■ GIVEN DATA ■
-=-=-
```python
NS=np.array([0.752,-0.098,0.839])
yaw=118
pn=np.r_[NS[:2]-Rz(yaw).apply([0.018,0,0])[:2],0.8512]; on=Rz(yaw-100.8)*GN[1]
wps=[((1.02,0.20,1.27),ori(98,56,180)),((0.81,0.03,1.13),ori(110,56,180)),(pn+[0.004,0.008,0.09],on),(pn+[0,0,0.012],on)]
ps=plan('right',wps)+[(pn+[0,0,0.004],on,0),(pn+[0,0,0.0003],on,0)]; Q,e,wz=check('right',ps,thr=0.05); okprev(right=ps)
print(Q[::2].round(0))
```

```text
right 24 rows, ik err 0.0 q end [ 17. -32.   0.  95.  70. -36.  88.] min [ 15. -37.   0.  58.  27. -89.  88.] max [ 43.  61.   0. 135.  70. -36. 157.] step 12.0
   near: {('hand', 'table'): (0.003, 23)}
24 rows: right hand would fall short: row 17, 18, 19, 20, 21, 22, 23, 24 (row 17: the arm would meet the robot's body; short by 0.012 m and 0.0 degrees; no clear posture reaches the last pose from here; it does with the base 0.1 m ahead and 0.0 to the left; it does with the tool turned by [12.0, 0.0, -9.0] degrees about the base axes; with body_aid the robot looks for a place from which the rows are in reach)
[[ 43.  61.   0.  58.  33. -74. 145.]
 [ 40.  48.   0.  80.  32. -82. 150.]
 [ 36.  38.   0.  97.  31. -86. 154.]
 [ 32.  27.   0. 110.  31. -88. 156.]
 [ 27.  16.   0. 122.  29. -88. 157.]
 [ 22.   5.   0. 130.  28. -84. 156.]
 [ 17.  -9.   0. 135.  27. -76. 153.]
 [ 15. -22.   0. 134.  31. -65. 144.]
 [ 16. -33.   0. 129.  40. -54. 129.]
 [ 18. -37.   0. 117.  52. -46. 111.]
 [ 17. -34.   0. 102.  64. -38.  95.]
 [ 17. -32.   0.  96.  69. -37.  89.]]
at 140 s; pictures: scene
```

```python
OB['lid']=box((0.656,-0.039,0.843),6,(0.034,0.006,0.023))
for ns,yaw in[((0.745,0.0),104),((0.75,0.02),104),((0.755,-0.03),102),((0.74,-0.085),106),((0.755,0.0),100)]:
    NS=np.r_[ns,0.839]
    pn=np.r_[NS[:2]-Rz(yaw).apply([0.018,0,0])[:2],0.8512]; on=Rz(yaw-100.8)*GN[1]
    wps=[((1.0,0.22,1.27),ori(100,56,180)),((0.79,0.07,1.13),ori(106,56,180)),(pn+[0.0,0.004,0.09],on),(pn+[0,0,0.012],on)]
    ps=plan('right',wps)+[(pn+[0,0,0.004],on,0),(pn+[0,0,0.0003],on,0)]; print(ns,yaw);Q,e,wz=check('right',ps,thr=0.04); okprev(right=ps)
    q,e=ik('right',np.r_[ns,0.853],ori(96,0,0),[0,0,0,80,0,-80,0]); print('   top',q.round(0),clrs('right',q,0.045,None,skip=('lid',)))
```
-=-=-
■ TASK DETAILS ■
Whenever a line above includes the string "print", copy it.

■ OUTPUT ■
print(Q[::2].round(0))
    ps=plan('right',wps)+[(pn+[0,0,0.004],on,0),(pn+[0,0,0.0003],on,0)]; print(ns,yaw);Q,e,wz=check('right',ps,thr=0.04); okprev(right=ps)
    q,e=ik('right',np.r_[ns,0.853],ori(96,0,0),[0,0,0,80,0,-80,0]); print('   top',q.round(0),clrs('right',q,0.045,None,skip=('lid',)))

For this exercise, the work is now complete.